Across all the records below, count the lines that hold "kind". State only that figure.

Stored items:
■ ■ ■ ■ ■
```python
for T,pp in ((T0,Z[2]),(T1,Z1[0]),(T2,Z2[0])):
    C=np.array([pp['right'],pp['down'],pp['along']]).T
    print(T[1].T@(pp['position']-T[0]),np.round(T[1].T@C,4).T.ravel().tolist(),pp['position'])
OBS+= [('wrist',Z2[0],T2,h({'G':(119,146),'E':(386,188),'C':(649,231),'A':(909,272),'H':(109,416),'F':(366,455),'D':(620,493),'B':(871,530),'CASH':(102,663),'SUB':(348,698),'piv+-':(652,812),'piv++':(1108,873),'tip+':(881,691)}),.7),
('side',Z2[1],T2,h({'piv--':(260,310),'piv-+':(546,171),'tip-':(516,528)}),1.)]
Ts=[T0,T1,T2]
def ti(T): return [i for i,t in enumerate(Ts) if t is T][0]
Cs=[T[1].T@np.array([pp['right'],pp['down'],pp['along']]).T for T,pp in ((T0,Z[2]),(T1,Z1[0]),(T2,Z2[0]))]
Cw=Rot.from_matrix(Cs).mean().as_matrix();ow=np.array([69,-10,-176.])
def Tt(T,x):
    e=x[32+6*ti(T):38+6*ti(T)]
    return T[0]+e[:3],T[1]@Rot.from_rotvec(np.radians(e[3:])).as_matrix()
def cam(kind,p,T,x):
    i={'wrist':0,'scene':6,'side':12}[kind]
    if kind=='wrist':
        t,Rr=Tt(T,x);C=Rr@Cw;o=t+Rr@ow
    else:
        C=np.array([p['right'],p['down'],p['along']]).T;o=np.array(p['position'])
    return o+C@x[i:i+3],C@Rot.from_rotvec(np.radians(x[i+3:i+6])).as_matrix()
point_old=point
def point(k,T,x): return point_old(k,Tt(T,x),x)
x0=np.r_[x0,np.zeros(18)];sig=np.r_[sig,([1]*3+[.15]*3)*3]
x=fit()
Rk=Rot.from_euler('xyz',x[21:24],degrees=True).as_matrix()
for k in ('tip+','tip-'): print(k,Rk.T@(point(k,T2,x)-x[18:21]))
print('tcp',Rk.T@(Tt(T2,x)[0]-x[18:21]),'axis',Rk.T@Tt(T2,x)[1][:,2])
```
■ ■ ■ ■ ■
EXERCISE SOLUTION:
3